Take Proxim Inc., a name in wireless networking. With its cable-centric products and business contacts, it was looking for a way to get into the DSL space. Along came Netopia Inc., a voice and data DSL outfit in the small- and medium-sized business market that was looking for a residential angle. The two decided to merge to gain a better competitive position.

While the two companies still are waiting to complete the stock transaction, they already are working on a home gateway, banking on Netopia's business router technology and Proxim's wireless Home RF networking scheme. The product likely will be a DSL device linked to two to four cordless phones via the Digital Enhanced Cordless Telecommunications (DECT) platform.

Proxim already has a partnership with Motorola Inc. to add Home RF routing capability to cable modems and digital set-top boxes. That will supply a cable-centric product that can network multiple computers and entertainment devices.

"It's really a nice DSL and cable mix," says Kurt Bauer, Proxim's general manager.

But what form the home access device takes "depends on how you approach it," Bauer says. "It's going to depend largely on the type of user you approach."

A family that has less interest in Internet connectivity but wants a combined voice, video and data gateway may be a good target for a next-generation digital set-top box as the central device. But a family of computer mavens or someone with a home office may prefer a modem-based device.

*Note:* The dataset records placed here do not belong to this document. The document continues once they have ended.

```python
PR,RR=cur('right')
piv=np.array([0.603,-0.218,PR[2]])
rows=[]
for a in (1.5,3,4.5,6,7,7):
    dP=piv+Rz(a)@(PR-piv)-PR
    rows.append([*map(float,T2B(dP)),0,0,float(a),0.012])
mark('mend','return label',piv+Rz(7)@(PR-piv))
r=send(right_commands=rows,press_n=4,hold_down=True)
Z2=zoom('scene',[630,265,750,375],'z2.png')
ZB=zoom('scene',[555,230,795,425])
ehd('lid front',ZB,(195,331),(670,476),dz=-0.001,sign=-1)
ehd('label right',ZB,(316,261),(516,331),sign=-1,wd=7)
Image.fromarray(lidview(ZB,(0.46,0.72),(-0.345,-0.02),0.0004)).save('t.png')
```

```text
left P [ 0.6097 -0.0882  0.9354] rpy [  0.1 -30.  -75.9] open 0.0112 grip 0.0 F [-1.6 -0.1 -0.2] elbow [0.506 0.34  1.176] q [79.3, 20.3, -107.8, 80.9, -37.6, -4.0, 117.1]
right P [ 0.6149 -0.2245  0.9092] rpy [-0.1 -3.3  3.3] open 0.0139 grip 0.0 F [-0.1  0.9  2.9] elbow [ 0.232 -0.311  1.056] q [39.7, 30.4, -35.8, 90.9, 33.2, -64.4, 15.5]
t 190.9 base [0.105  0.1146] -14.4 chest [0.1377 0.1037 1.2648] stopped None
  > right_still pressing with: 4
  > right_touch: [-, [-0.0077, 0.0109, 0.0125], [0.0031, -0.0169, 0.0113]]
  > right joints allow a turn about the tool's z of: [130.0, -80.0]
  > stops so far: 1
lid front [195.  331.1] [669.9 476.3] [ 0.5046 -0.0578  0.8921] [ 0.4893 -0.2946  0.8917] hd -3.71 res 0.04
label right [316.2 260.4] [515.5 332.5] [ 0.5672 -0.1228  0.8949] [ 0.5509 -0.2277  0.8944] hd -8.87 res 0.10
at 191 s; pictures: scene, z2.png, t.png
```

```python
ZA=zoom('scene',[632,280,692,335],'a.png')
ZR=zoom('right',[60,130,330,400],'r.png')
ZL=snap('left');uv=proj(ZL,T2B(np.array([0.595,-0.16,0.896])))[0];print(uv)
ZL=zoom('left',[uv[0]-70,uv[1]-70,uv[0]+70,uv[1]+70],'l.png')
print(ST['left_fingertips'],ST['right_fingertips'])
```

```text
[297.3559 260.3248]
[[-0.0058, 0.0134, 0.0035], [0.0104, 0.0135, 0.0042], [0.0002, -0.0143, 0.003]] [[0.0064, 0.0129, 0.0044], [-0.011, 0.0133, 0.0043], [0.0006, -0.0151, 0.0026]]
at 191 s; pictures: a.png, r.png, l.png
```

"If you tie a bow around all of these, that is this integrated device--voice and data combined," he says.

Similarly, chipmaker Texas Instruments has a brand-new chipset that carries the plugs for every major home networking scheme--from HomePNA to Bluetooth. That chip architecture can be molded to DSL, cable and satellite platforms.

Terry Riley, director of business development and marketing for the broadband communications division at Texas Instruments, sees that as part of an evolution from simple sharing of networks for computer gear to intelligent networks passing around voice, video and data.

"Where the industry wants to head is one integrated box with as many functions on as little silicon as possible to achieve a cost reduction," Riley says.

What the home network will be used for dictates what configuration consumers likely will choose. For example, while Riley says the addition of a high-speed cable modem boosts the digital set-top box as a gateway candidate, there is a flaw.

"The trouble is that is not where you want to do most of your Internet surfing," he says. "If you want to do a lot of Internet surfing, you tend to put it by the primary PC in the house."

"We see both models coexisting--it isn't like one is the way it has to be," he adds. "MSOs will push for the set-top box as the gateway while the ILECs will tend to push for a unit closer to the PC."

New gateway player Wind River has also adapted. With a background as a software operating systems provider for servers and routers, the Alameda, Calif.-based company has recently unveiled a gateway system that can adapt to the broadband connection and support a range of plugs including Bluetooth, USB, DOCSIS and Ethernet.

Dave Fraser, vice president and general manager of the network business unit at Wind River, says the resulting Tornado software package can ride on any kind of gateway, be it set-top box or stand-alone unit.

"There's a lot of money being spent marketing both ends of the spectrum and anywhere in between," he says. "The point is both are valid. I wouldn't want to bet if a set-top box or a separate gateway will win. We think both are valid."